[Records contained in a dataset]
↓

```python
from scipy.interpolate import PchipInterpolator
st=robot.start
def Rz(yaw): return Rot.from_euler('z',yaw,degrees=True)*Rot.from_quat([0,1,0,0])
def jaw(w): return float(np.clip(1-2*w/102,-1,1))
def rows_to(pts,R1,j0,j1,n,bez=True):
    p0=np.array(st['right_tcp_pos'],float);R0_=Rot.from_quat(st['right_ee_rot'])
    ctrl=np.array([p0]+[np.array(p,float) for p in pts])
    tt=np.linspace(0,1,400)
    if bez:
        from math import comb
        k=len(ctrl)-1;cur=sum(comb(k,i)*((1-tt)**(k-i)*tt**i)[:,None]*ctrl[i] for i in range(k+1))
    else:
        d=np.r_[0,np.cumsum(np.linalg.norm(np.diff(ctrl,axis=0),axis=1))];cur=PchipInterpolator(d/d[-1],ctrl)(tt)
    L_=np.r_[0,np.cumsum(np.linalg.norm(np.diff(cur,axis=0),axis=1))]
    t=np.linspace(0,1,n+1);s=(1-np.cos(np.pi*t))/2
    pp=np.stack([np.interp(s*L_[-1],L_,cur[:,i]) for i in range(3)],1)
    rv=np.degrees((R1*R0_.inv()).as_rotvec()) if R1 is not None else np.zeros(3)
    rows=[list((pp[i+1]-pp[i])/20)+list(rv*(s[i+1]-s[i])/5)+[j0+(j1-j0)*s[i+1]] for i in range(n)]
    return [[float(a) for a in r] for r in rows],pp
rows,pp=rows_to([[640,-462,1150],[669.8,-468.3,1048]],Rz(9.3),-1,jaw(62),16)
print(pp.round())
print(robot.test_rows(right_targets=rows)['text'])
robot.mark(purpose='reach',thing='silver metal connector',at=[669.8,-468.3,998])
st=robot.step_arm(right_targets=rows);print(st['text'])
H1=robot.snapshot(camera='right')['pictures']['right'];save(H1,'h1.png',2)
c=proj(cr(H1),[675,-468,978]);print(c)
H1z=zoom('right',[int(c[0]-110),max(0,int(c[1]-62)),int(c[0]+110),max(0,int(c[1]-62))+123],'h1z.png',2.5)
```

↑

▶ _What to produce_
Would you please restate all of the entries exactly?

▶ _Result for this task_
```python
from scipy.interpolate import PchipInterpolator
st=robot.start
def Rz(yaw): return Rot.from_euler('z',yaw,degrees=True)*Rot.from_quat([0,1,0,0])
def jaw(w): return float(np.clip(1-2*w/102,-1,1))
def rows_to(pts,R1,j0,j1,n,bez=True):
    p0=np.array(st['right_tcp_pos'],float);R0_=Rot.from_quat(st['right_ee_rot'])
    ctrl=np.array([p0]+[np.array(p,float) for p in pts])
    tt=np.linspace(0,1,400)
    if bez:
        from math import comb
        k=len(ctrl)-1;cur=sum(comb(k,i)*((1-tt)**(k-i)*tt**i)[:,None]*ctrl[i] for i in range(k+1))
    else:
        d=np.r_[0,np.cumsum(np.linalg.norm(np.diff(ctrl,axis=0),axis=1))];cur=PchipInterpolator(d/d[-1],ctrl)(tt)
    L_=np.r_[0,np.cumsum(np.linalg.norm(np.diff(cur,axis=0),axis=1))]
    t=np.linspace(0,1,n+1);s=(1-np.cos(np.pi*t))/2
    pp=np.stack([np.interp(s*L_[-1],L_,cur[:,i]) for i in range(3)],1)
    rv=np.degrees((R1*R0_.inv()).as_rotvec()) if R1 is not None else np.zeros(3)
    rows=[list((pp[i+1]-pp[i])/20)+list(rv*(s[i+1]-s[i])/5)+[j0+(j1-j0)*s[i+1]] for i in range(n)]
    return [[float(a) for a in r] for r in rows],pp
rows,pp=rows_to([[640,-462,1150],[669.8,-468.3,1048]],Rz(9.3),-1,jaw(62),16)
print(pp.round())
print(robot.test_rows(right_targets=rows)['text'])
robot.mark(purpose='reach',thing='silver metal connector',at=[669.8,-468.3,998])
st=robot.step_arm(right_targets=rows);print(st['text'])
H1=robot.snapshot(camera='right')['pictures']['right'];save(H1,'h1.png',2)
c=proj(cr(H1),[675,-468,978]);print(c)
H1z=zoom('right',[int(c[0]-110),max(0,int(c[1]-62)),int(c[0]+110),max(0,int(c[1]-62))+123],'h1z.png',2.5)
```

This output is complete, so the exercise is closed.